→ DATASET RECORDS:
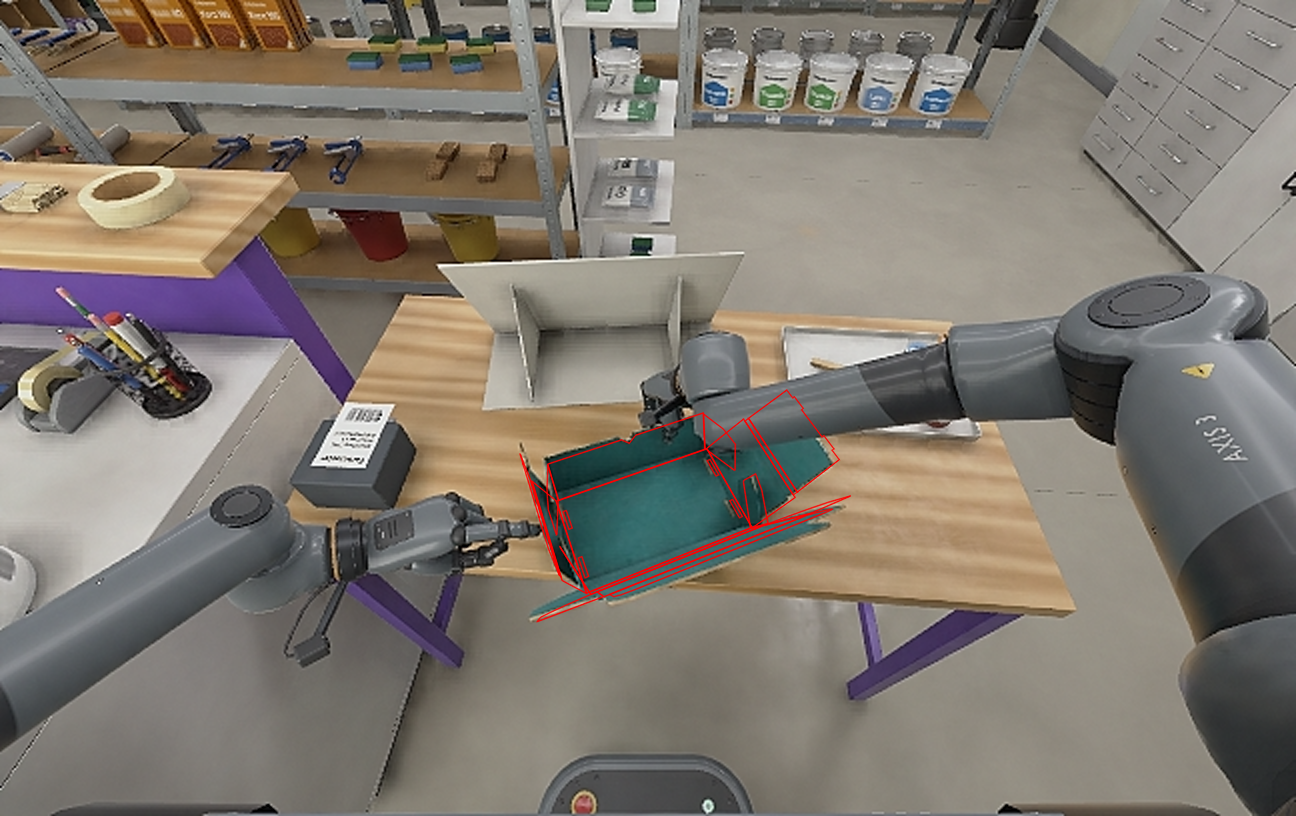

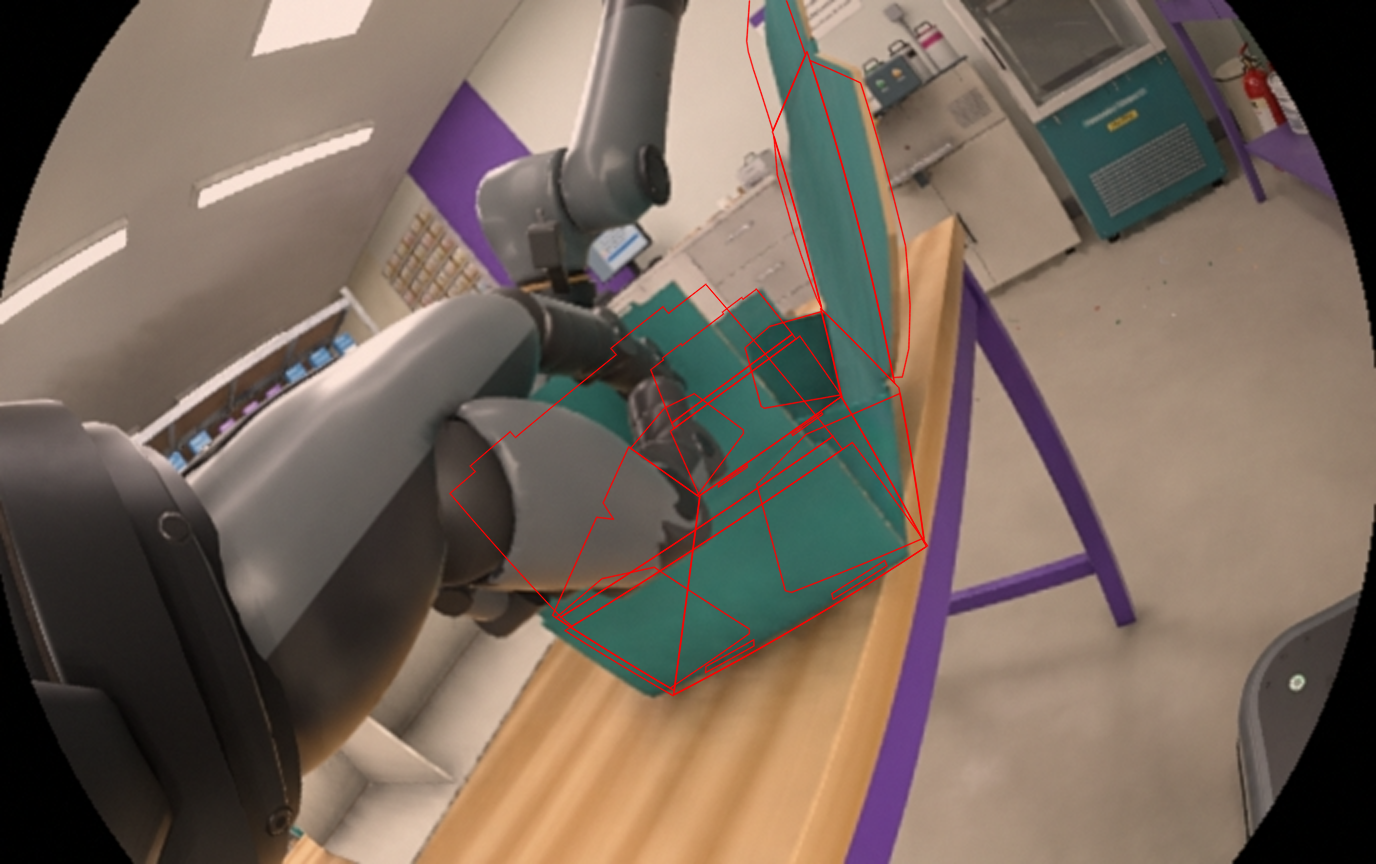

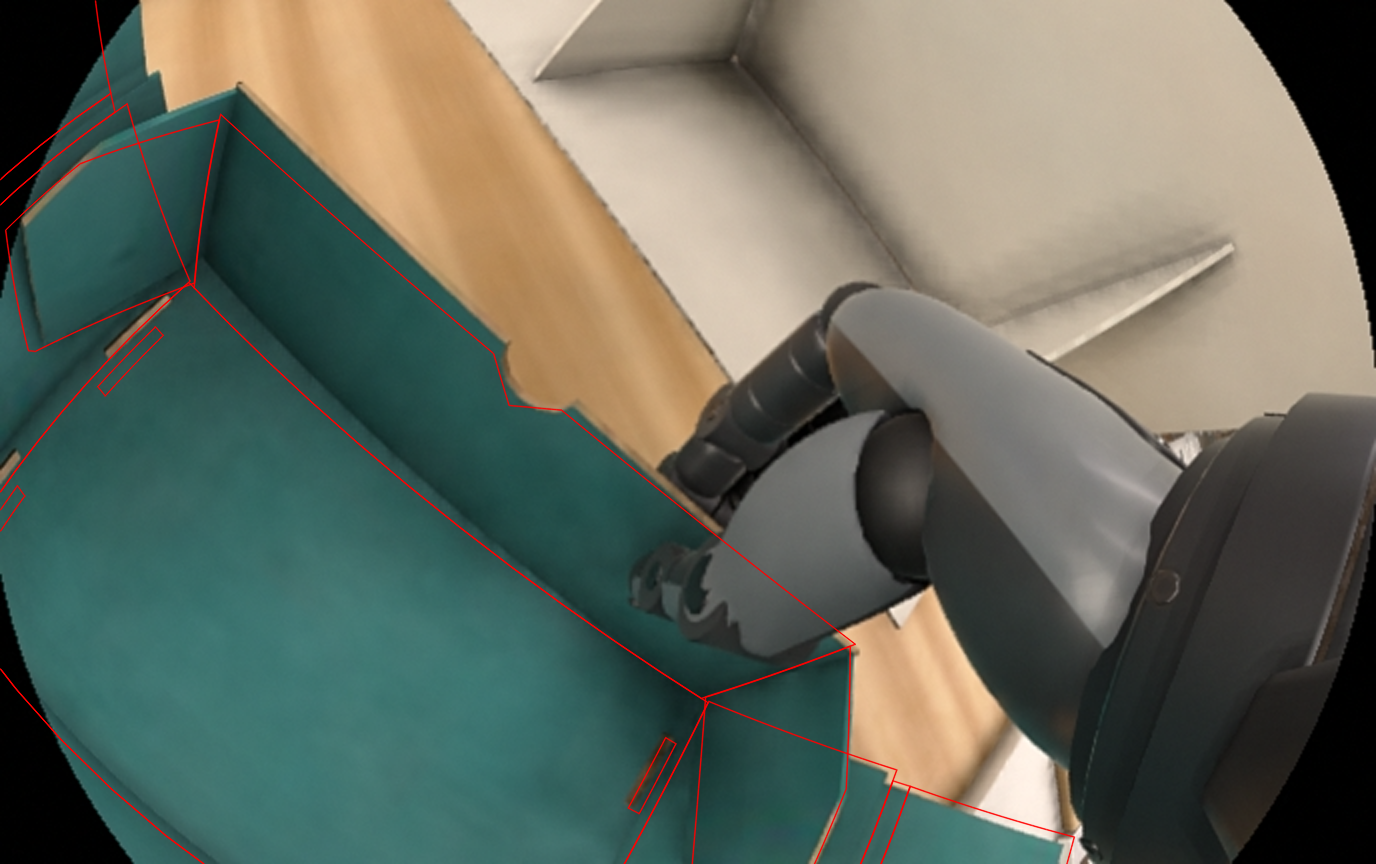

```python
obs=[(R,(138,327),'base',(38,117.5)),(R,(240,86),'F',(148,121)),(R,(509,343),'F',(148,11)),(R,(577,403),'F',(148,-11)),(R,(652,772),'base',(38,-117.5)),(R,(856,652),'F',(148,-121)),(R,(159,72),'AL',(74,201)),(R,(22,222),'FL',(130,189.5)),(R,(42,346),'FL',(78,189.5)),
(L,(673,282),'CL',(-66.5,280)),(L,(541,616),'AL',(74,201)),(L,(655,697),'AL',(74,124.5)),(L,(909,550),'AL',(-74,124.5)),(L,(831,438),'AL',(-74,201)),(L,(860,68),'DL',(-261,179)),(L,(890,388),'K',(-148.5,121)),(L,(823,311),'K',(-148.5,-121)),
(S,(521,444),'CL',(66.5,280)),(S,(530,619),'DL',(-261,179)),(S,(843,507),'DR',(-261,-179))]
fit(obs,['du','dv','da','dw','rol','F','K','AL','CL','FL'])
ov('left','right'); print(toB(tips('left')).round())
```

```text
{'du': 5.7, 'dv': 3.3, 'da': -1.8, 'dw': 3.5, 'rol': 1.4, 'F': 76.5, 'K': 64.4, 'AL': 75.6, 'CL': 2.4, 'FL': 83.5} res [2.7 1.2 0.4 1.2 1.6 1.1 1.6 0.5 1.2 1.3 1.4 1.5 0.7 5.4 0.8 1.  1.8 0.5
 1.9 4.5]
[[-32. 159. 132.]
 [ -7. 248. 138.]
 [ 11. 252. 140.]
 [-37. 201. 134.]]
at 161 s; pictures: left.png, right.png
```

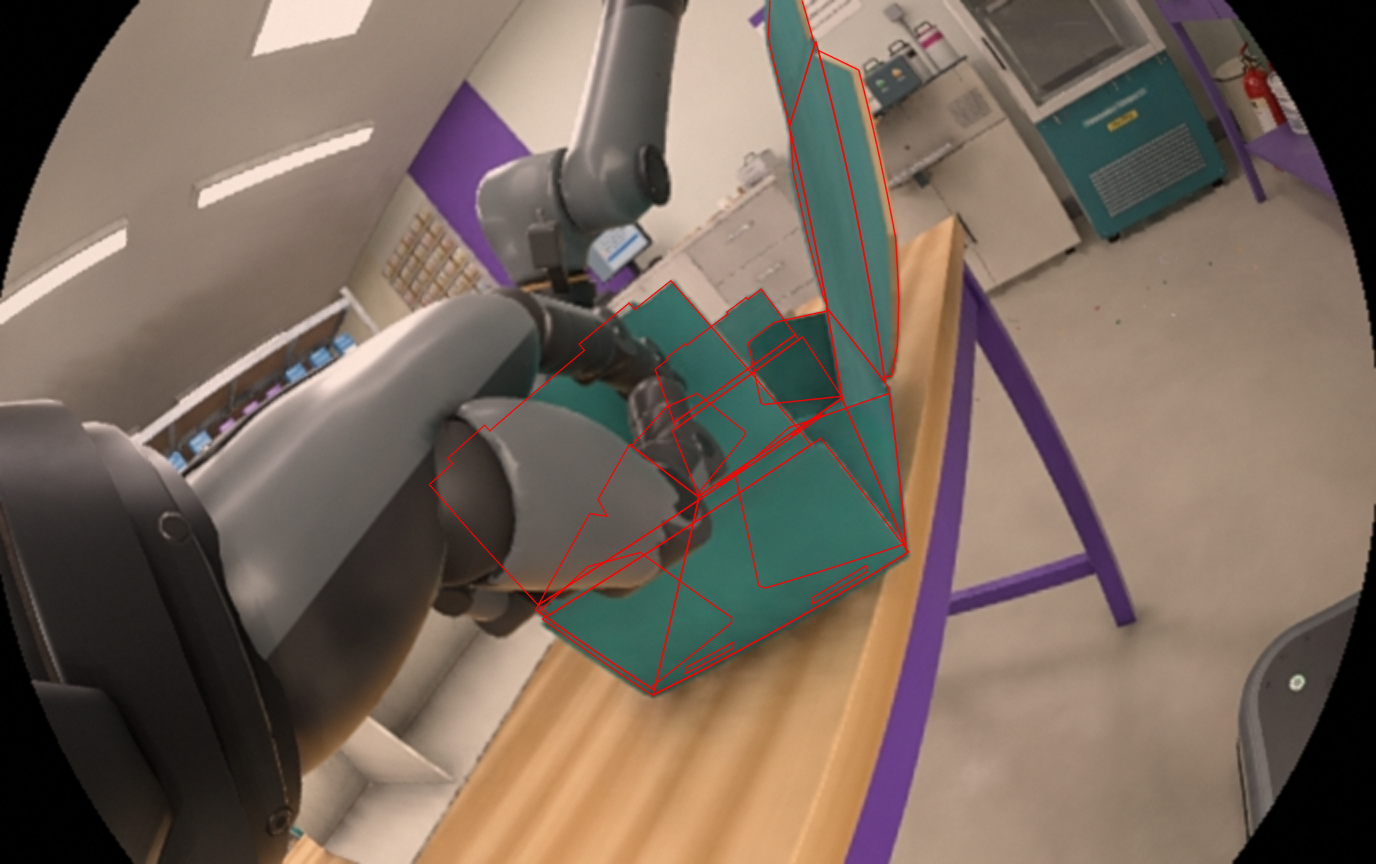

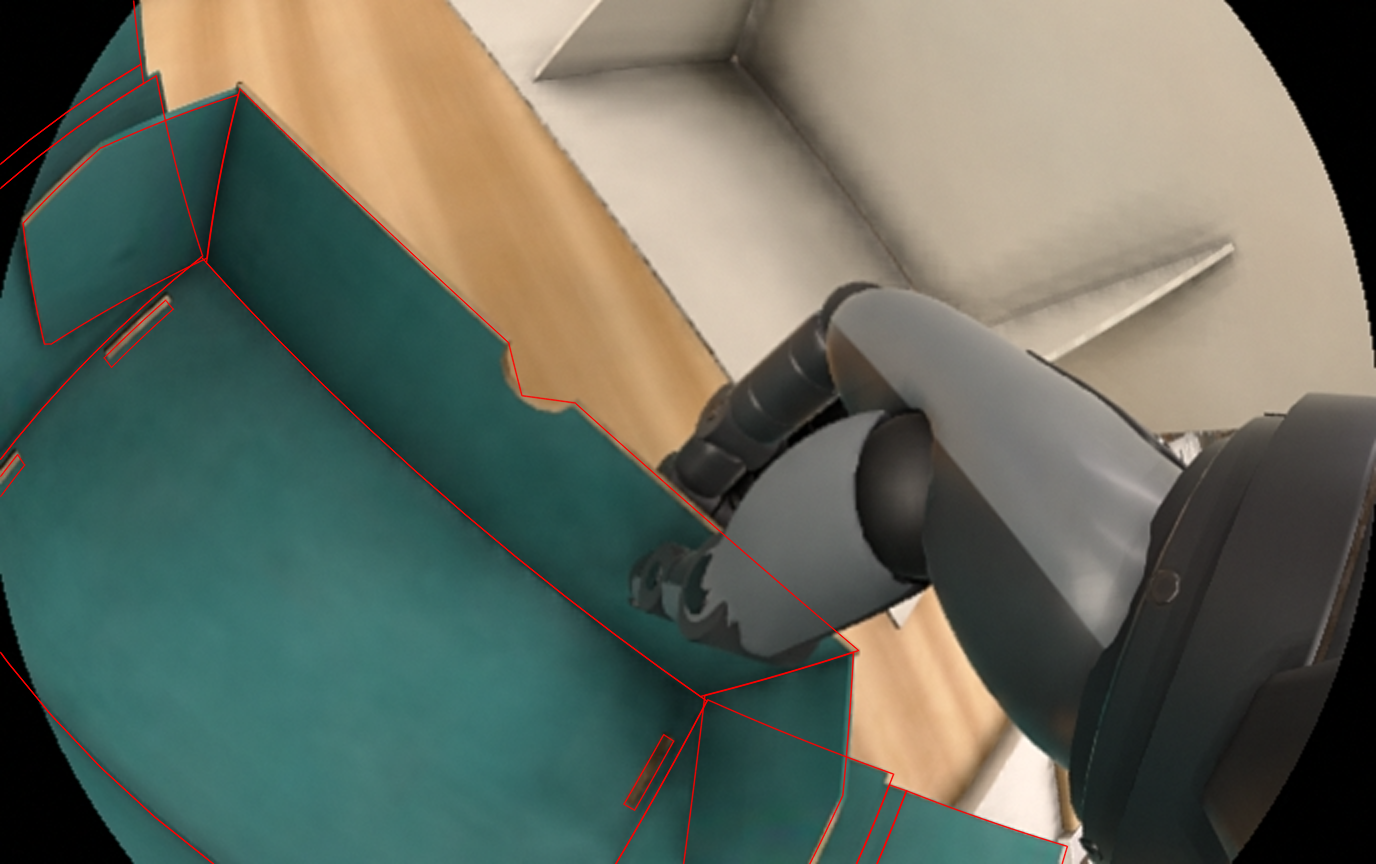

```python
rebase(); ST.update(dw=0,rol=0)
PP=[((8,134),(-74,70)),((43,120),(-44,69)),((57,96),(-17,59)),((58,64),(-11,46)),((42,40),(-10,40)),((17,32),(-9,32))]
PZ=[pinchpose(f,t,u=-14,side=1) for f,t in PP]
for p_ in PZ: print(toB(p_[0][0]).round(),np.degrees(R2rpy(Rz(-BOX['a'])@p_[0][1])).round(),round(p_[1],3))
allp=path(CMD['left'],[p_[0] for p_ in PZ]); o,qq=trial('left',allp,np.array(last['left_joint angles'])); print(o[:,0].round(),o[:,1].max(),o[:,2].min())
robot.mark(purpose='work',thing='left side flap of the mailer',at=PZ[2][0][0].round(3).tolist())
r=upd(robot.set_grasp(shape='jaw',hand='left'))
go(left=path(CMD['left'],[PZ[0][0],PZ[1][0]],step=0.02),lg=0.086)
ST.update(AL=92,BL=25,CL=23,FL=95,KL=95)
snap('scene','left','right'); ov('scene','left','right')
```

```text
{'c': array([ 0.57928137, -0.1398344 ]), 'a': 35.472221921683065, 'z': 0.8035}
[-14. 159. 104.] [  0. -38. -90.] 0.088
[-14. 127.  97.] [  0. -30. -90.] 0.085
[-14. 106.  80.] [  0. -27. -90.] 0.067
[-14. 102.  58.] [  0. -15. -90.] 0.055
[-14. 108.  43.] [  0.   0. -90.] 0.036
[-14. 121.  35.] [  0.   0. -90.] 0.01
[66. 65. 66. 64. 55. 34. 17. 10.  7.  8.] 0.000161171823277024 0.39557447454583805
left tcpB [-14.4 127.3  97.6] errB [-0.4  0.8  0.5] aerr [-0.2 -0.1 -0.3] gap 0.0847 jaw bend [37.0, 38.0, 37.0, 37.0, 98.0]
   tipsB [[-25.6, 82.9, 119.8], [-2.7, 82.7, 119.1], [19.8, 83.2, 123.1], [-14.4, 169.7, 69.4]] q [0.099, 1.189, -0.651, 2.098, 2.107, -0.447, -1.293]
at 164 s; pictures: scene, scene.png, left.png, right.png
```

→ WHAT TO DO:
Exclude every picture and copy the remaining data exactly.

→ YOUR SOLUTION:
```python
obs=[(R,(138,327),'base',(38,117.5)),(R,(240,86),'F',(148,121)),(R,(509,343),'F',(148,11)),(R,(577,403),'F',(148,-11)),(R,(652,772),'base',(38,-117.5)),(R,(856,652),'F',(148,-121)),(R,(159,72),'AL',(74,201)),(R,(22,222),'FL',(130,189.5)),(R,(42,346),'FL',(78,189.5)),
(L,(673,282),'CL',(-66.5,280)),(L,(541,616),'AL',(74,201)),(L,(655,697),'AL',(74,124.5)),(L,(909,550),'AL',(-74,124.5)),(L,(831,438),'AL',(-74,201)),(L,(860,68),'DL',(-261,179)),(L,(890,388),'K',(-148.5,121)),(L,(823,311),'K',(-148.5,-121)),
(S,(521,444),'CL',(66.5,280)),(S,(530,619),'DL',(-261,179)),(S,(843,507),'DR',(-261,-179))]
fit(obs,['du','dv','da','dw','rol','F','K','AL','CL','FL'])
ov('left','right'); print(toB(tips('left')).round())
```

```text
{'du': 5.7, 'dv': 3.3, 'da': -1.8, 'dw': 3.5, 'rol': 1.4, 'F': 76.5, 'K': 64.4, 'AL': 75.6, 'CL': 2.4, 'FL': 83.5} res [2.7 1.2 0.4 1.2 1.6 1.1 1.6 0.5 1.2 1.3 1.4 1.5 0.7 5.4 0.8 1.  1.8 0.5
 1.9 4.5]
[[-32. 159. 132.]
 [ -7. 248. 138.]
 [ 11. 252. 140.]
 [-37. 201. 134.]]
at 161 s; pictures: left.png, right.png
```



```python
rebase(); ST.update(dw=0,rol=0)
PP=[((8,134),(-74,70)),((43,120),(-44,69)),((57,96),(-17,59)),((58,64),(-11,46)),((42,40),(-10,40)),((17,32),(-9,32))]
PZ=[pinchpose(f,t,u=-14,side=1) for f,t in PP]
for p_ in PZ: print(toB(p_[0][0]).round(),np.degrees(R2rpy(Rz(-BOX['a'])@p_[0][1])).round(),round(p_[1],3))
allp=path(CMD['left'],[p_[0] for p_ in PZ]); o,qq=trial('left',allp,np.array(last['left_joint angles'])); print(o[:,0].round(),o[:,1].max(),o[:,2].min())
robot.mark(purpose='work',thing='left side flap of the mailer',at=PZ[2][0][0].round(3).tolist())
r=upd(robot.set_grasp(shape='jaw',hand='left'))
go(left=path(CMD['left'],[PZ[0][0],PZ[1][0]],step=0.02),lg=0.086)
ST.update(AL=92,BL=25,CL=23,FL=95,KL=95)
snap('scene','left','right'); ov('scene','left','right')
```

```text
{'c': array([ 0.57928137, -0.1398344 ]), 'a': 35.472221921683065, 'z': 0.8035}
[-14. 159. 104.] [  0. -38. -90.] 0.088
[-14. 127.  97.] [  0. -30. -90.] 0.085
[-14. 106.  80.] [  0. -27. -90.] 0.067
[-14. 102.  58.] [  0. -15. -90.] 0.055
[-14. 108.  43.] [  0.   0. -90.] 0.036
[-14. 121.  35.] [  0.   0. -90.] 0.01
[66. 65. 66. 64. 55. 34. 17. 10.  7.  8.] 0.000161171823277024 0.39557447454583805
left tcpB [-14.4 127.3  97.6] errB [-0.4  0.8  0.5] aerr [-0.2 -0.1 -0.3] gap 0.0847 jaw bend [37.0, 38.0, 37.0, 37.0, 98.0]
   tipsB [[-25.6, 82.9, 119.8], [-2.7, 82.7, 119.1], [19.8, 83.2, 123.1], [-14.4, 169.7, 69.4]] q [0.099, 1.189, -0.651, 2.098, 2.107, -0.447, -1.293]
at 164 s; pictures: scene, scene.png, left.png, right.png
```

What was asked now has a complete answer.